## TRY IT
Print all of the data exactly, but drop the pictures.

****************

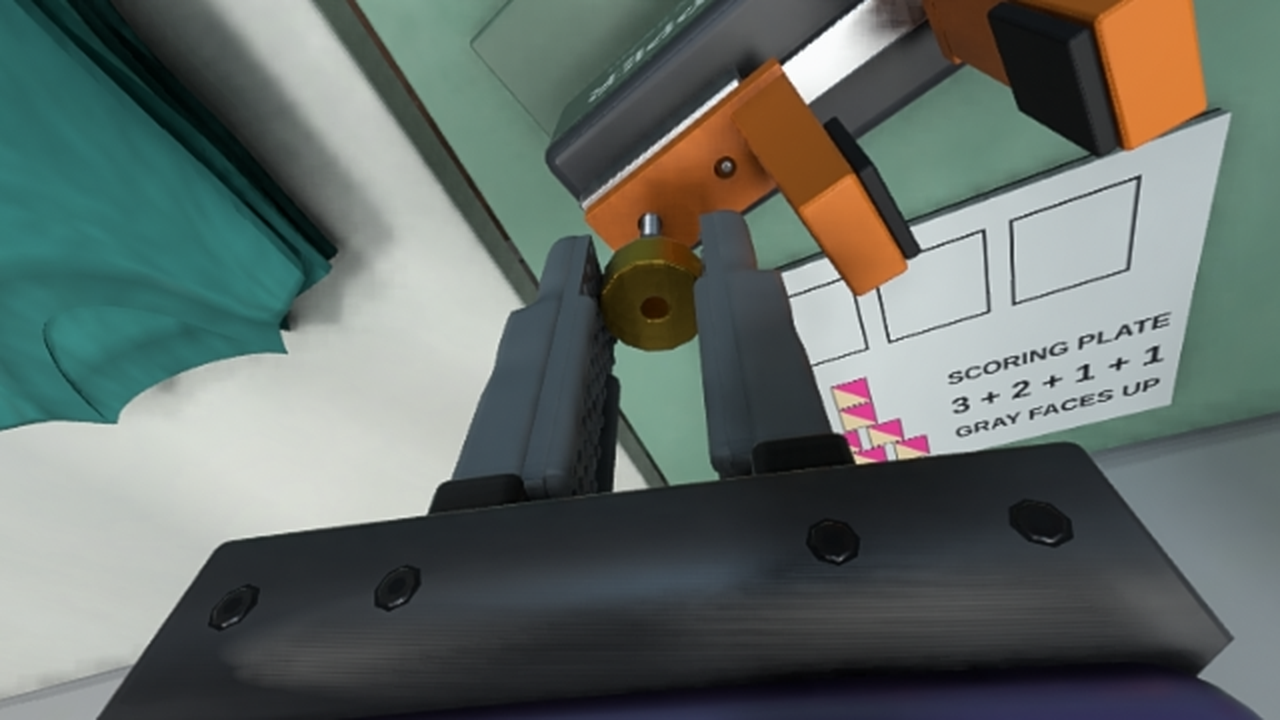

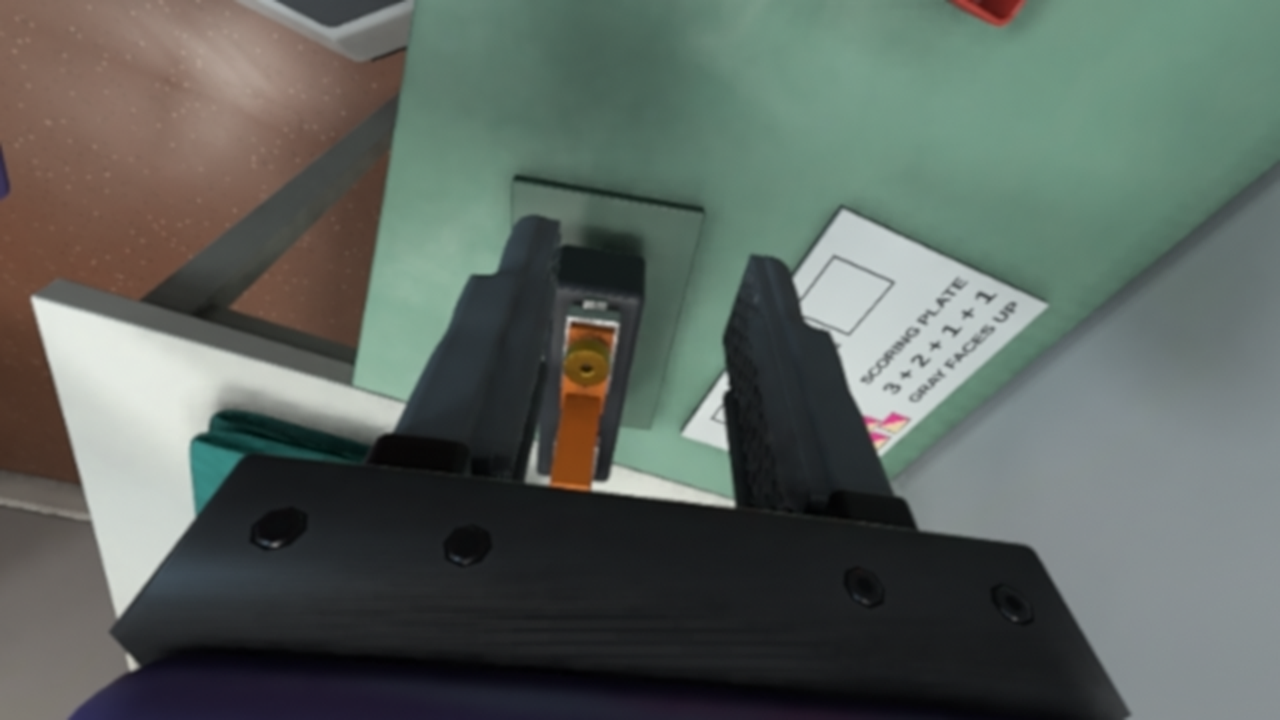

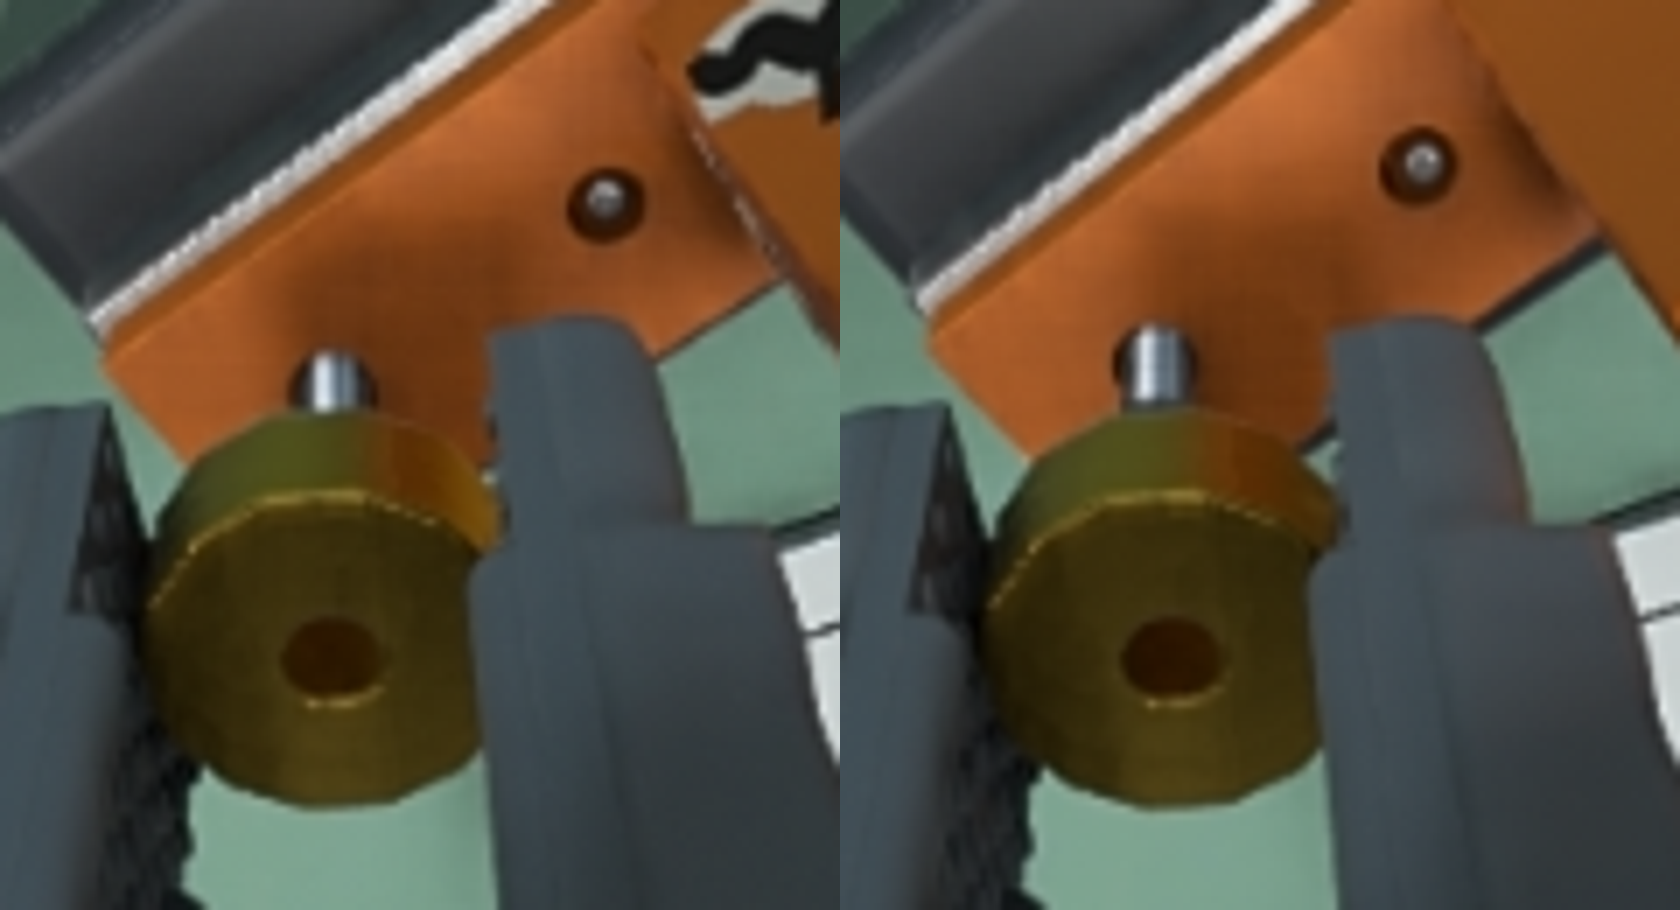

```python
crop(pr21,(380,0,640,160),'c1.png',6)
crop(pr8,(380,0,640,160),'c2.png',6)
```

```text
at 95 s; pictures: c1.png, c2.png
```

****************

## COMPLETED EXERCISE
```python
crop(pr21,(380,0,640,160),'c1.png',6)
crop(pr8,(380,0,640,160),'c2.png',6)
```

```text
at 95 s; pictures: c1.png, c2.png
```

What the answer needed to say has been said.